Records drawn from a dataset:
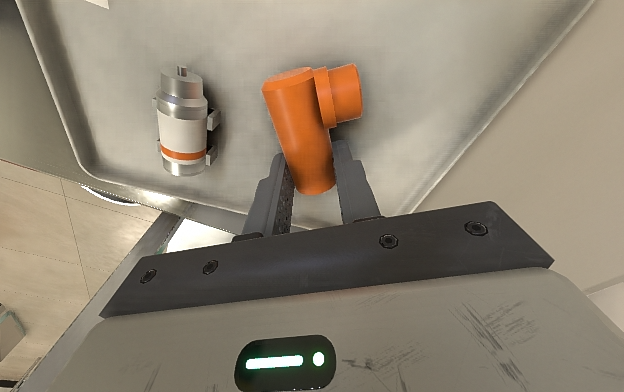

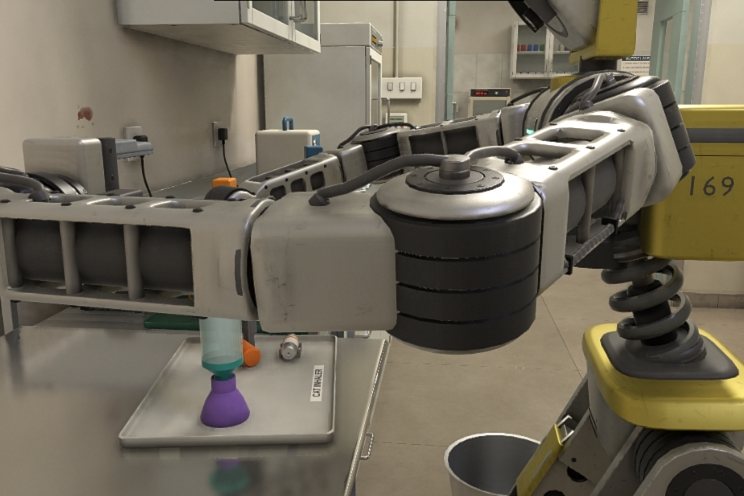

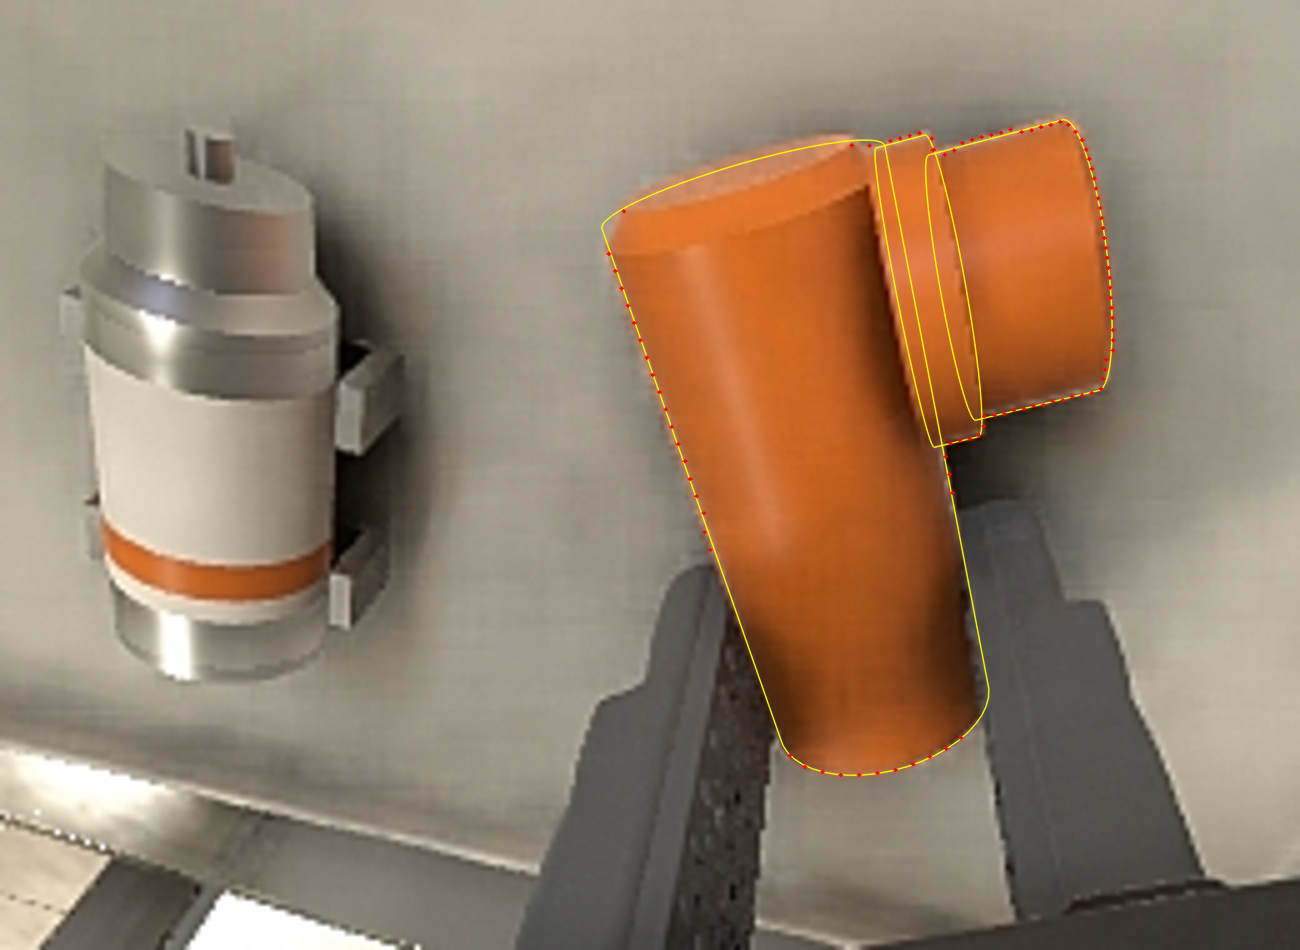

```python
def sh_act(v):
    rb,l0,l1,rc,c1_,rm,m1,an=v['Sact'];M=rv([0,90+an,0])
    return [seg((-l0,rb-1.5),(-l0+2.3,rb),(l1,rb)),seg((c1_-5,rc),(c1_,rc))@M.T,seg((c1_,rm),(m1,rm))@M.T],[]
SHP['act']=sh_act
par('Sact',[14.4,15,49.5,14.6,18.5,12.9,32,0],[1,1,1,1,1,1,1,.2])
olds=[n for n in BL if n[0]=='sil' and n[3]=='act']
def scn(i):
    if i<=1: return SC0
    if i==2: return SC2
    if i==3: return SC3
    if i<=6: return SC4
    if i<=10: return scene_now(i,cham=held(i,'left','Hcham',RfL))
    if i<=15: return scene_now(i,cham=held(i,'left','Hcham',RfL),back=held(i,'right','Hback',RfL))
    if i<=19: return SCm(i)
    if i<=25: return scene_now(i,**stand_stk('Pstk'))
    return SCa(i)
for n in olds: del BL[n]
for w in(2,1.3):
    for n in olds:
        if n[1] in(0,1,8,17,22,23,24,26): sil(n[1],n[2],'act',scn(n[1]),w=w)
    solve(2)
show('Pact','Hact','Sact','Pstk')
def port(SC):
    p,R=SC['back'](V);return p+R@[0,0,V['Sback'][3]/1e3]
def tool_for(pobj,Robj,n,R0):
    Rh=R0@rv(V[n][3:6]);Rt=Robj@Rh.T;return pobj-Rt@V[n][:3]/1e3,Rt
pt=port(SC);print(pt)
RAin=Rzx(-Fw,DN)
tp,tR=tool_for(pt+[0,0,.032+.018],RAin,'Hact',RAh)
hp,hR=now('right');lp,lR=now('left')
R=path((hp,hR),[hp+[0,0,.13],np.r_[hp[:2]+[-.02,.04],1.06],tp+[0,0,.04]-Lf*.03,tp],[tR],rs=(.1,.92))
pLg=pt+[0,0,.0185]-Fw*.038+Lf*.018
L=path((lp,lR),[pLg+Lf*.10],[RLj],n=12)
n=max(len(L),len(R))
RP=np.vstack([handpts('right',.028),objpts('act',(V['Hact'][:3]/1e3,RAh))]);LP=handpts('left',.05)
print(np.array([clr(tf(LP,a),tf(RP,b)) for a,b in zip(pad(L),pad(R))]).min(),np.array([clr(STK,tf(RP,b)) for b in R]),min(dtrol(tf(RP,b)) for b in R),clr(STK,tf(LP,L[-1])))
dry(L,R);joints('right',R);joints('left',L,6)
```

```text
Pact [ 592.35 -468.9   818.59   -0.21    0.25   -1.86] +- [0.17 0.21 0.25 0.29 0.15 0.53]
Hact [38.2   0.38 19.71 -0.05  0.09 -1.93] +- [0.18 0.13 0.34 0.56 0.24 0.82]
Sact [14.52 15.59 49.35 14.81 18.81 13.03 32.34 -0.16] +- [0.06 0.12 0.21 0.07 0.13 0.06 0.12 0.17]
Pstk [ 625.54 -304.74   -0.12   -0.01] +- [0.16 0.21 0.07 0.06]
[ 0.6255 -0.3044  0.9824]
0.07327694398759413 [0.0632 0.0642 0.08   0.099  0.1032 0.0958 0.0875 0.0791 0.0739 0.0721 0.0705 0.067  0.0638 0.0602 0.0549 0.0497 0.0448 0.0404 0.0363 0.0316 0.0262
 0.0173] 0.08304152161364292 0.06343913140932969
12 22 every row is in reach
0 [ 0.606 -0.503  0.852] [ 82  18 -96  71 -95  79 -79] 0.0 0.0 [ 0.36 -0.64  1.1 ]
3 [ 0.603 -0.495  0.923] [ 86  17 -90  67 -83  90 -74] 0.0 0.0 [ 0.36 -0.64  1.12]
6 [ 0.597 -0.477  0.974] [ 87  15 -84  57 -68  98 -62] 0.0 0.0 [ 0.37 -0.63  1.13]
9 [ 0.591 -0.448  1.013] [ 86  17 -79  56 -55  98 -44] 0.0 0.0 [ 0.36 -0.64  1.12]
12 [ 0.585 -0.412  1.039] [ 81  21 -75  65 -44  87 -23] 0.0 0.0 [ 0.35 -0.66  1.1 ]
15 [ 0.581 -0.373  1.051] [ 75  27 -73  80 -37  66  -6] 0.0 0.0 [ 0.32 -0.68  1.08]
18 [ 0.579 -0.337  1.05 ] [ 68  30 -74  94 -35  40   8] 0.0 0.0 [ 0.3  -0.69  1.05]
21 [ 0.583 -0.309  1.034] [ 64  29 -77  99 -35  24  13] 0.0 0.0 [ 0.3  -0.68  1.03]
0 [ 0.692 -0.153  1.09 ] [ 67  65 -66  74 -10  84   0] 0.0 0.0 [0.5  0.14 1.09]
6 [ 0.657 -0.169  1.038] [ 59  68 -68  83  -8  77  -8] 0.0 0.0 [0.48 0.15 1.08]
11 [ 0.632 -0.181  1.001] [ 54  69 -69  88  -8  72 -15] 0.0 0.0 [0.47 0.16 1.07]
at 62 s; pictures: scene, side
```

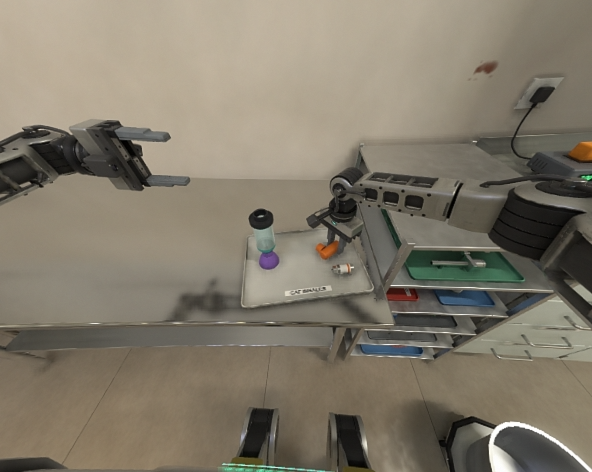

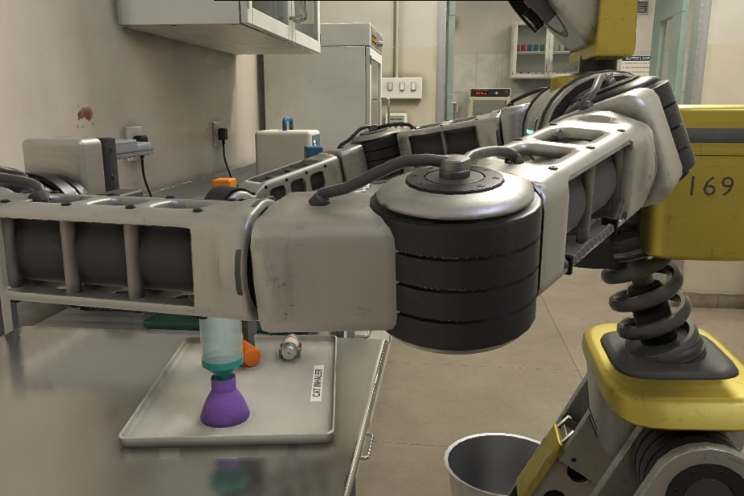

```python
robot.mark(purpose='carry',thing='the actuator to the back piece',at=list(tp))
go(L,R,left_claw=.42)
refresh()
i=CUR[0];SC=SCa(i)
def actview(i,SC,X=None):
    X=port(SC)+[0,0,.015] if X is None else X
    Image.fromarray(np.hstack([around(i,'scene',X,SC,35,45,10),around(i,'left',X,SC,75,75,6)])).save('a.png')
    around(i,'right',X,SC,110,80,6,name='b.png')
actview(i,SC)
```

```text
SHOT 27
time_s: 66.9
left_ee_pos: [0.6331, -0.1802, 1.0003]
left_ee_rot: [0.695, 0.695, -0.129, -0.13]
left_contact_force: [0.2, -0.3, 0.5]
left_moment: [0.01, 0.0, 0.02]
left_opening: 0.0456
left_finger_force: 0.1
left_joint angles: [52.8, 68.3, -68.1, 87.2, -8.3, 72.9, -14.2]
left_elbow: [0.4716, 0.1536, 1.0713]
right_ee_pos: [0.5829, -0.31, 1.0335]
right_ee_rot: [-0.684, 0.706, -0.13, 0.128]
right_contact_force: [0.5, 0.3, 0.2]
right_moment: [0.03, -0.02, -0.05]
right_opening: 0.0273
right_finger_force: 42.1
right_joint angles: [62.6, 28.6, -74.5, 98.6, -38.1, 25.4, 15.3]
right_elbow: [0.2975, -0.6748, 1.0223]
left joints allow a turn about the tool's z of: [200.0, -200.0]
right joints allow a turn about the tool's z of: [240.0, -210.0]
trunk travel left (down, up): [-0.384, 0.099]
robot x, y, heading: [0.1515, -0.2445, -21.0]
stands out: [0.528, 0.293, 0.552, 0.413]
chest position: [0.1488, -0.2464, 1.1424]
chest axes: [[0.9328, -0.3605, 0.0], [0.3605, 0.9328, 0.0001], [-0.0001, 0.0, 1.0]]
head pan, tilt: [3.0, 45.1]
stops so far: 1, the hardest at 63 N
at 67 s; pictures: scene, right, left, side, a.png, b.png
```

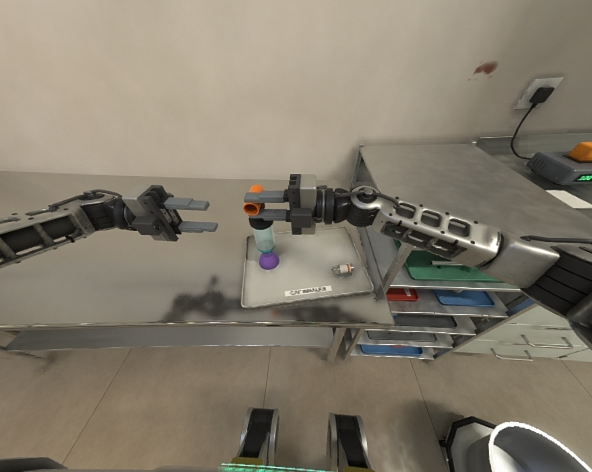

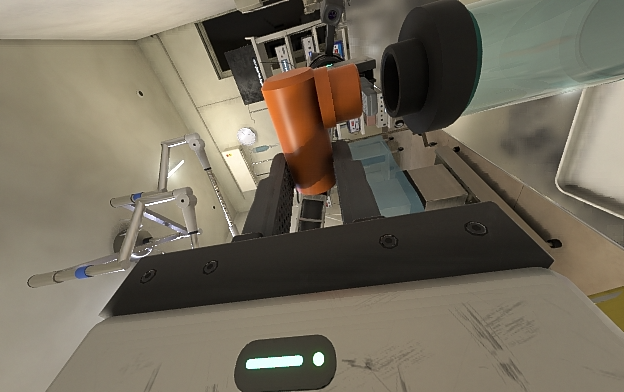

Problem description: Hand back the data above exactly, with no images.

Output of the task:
```python
def sh_act(v):
    rb,l0,l1,rc,c1_,rm,m1,an=v['Sact'];M=rv([0,90+an,0])
    return [seg((-l0,rb-1.5),(-l0+2.3,rb),(l1,rb)),seg((c1_-5,rc),(c1_,rc))@M.T,seg((c1_,rm),(m1,rm))@M.T],[]
SHP['act']=sh_act
par('Sact',[14.4,15,49.5,14.6,18.5,12.9,32,0],[1,1,1,1,1,1,1,.2])
olds=[n for n in BL if n[0]=='sil' and n[3]=='act']
def scn(i):
    if i<=1: return SC0
    if i==2: return SC2
    if i==3: return SC3
    if i<=6: return SC4
    if i<=10: return scene_now(i,cham=held(i,'left','Hcham',RfL))
    if i<=15: return scene_now(i,cham=held(i,'left','Hcham',RfL),back=held(i,'right','Hback',RfL))
    if i<=19: return SCm(i)
    if i<=25: return scene_now(i,**stand_stk('Pstk'))
    return SCa(i)
for n in olds: del BL[n]
for w in(2,1.3):
    for n in olds:
        if n[1] in(0,1,8,17,22,23,24,26): sil(n[1],n[2],'act',scn(n[1]),w=w)
    solve(2)
show('Pact','Hact','Sact','Pstk')
def port(SC):
    p,R=SC['back'](V);return p+R@[0,0,V['Sback'][3]/1e3]
def tool_for(pobj,Robj,n,R0):
    Rh=R0@rv(V[n][3:6]);Rt=Robj@Rh.T;return pobj-Rt@V[n][:3]/1e3,Rt
pt=port(SC);print(pt)
RAin=Rzx(-Fw,DN)
tp,tR=tool_for(pt+[0,0,.032+.018],RAin,'Hact',RAh)
hp,hR=now('right');lp,lR=now('left')
R=path((hp,hR),[hp+[0,0,.13],np.r_[hp[:2]+[-.02,.04],1.06],tp+[0,0,.04]-Lf*.03,tp],[tR],rs=(.1,.92))
pLg=pt+[0,0,.0185]-Fw*.038+Lf*.018
L=path((lp,lR),[pLg+Lf*.10],[RLj],n=12)
n=max(len(L),len(R))
RP=np.vstack([handpts('right',.028),objpts('act',(V['Hact'][:3]/1e3,RAh))]);LP=handpts('left',.05)
print(np.array([clr(tf(LP,a),tf(RP,b)) for a,b in zip(pad(L),pad(R))]).min(),np.array([clr(STK,tf(RP,b)) for b in R]),min(dtrol(tf(RP,b)) for b in R),clr(STK,tf(LP,L[-1])))
dry(L,R);joints('right',R);joints('left',L,6)
```

```text
Pact [ 592.35 -468.9   818.59   -0.21    0.25   -1.86] +- [0.17 0.21 0.25 0.29 0.15 0.53]
Hact [38.2   0.38 19.71 -0.05  0.09 -1.93] +- [0.18 0.13 0.34 0.56 0.24 0.82]
Sact [14.52 15.59 49.35 14.81 18.81 13.03 32.34 -0.16] +- [0.06 0.12 0.21 0.07 0.13 0.06 0.12 0.17]
Pstk [ 625.54 -304.74   -0.12   -0.01] +- [0.16 0.21 0.07 0.06]
[ 0.6255 -0.3044  0.9824]
0.07327694398759413 [0.0632 0.0642 0.08   0.099  0.1032 0.0958 0.0875 0.0791 0.0739 0.0721 0.0705 0.067  0.0638 0.0602 0.0549 0.0497 0.0448 0.0404 0.0363 0.0316 0.0262
 0.0173] 0.08304152161364292 0.06343913140932969
12 22 every row is in reach
0 [ 0.606 -0.503  0.852] [ 82  18 -96  71 -95  79 -79] 0.0 0.0 [ 0.36 -0.64  1.1 ]
3 [ 0.603 -0.495  0.923] [ 86  17 -90  67 -83  90 -74] 0.0 0.0 [ 0.36 -0.64  1.12]
6 [ 0.597 -0.477  0.974] [ 87  15 -84  57 -68  98 -62] 0.0 0.0 [ 0.37 -0.63  1.13]
9 [ 0.591 -0.448  1.013] [ 86  17 -79  56 -55  98 -44] 0.0 0.0 [ 0.36 -0.64  1.12]
12 [ 0.585 -0.412  1.039] [ 81  21 -75  65 -44  87 -23] 0.0 0.0 [ 0.35 -0.66  1.1 ]
15 [ 0.581 -0.373  1.051] [ 75  27 -73  80 -37  66  -6] 0.0 0.0 [ 0.32 -0.68  1.08]
18 [ 0.579 -0.337  1.05 ] [ 68  30 -74  94 -35  40   8] 0.0 0.0 [ 0.3  -0.69  1.05]
21 [ 0.583 -0.309  1.034] [ 64  29 -77  99 -35  24  13] 0.0 0.0 [ 0.3  -0.68  1.03]
0 [ 0.692 -0.153  1.09 ] [ 67  65 -66  74 -10  84   0] 0.0 0.0 [0.5  0.14 1.09]
6 [ 0.657 -0.169  1.038] [ 59  68 -68  83  -8  77  -8] 0.0 0.0 [0.48 0.15 1.08]
11 [ 0.632 -0.181  1.001] [ 54  69 -69  88  -8  72 -15] 0.0 0.0 [0.47 0.16 1.07]
at 62 s; pictures: scene, side
```



```python
robot.mark(purpose='carry',thing='the actuator to the back piece',at=list(tp))
go(L,R,left_claw=.42)
refresh()
i=CUR[0];SC=SCa(i)
def actview(i,SC,X=None):
    X=port(SC)+[0,0,.015] if X is None else X
    Image.fromarray(np.hstack([around(i,'scene',X,SC,35,45,10),around(i,'left',X,SC,75,75,6)])).save('a.png')
    around(i,'right',X,SC,110,80,6,name='b.png')
actview(i,SC)
```

```text
SHOT 27
time_s: 66.9
left_ee_pos: [0.6331, -0.1802, 1.0003]
left_ee_rot: [0.695, 0.695, -0.129, -0.13]
left_contact_force: [0.2, -0.3, 0.5]
left_moment: [0.01, 0.0, 0.02]
left_opening: 0.0456
left_finger_force: 0.1
left_joint angles: [52.8, 68.3, -68.1, 87.2, -8.3, 72.9, -14.2]
left_elbow: [0.4716, 0.1536, 1.0713]
right_ee_pos: [0.5829, -0.31, 1.0335]
right_ee_rot: [-0.684, 0.706, -0.13, 0.128]
right_contact_force: [0.5, 0.3, 0.2]
right_moment: [0.03, -0.02, -0.05]
right_opening: 0.0273
right_finger_force: 42.1
right_joint angles: [62.6, 28.6, -74.5, 98.6, -38.1, 25.4, 15.3]
right_elbow: [0.2975, -0.6748, 1.0223]
left joints allow a turn about the tool's z of: [200.0, -200.0]
right joints allow a turn about the tool's z of: [240.0, -210.0]
trunk travel left (down, up): [-0.384, 0.099]
robot x, y, heading: [0.1515, -0.2445, -21.0]
stands out: [0.528, 0.293, 0.552, 0.413]
chest position: [0.1488, -0.2464, 1.1424]
chest axes: [[0.9328, -0.3605, 0.0], [0.3605, 0.9328, 0.0001], [-0.0001, 0.0, 1.0]]
head pan, tilt: [3.0, 45.1]
stops so far: 1, the hardest at 63 N
at 67 s; pictures: scene, right, left, side, a.png, b.png
```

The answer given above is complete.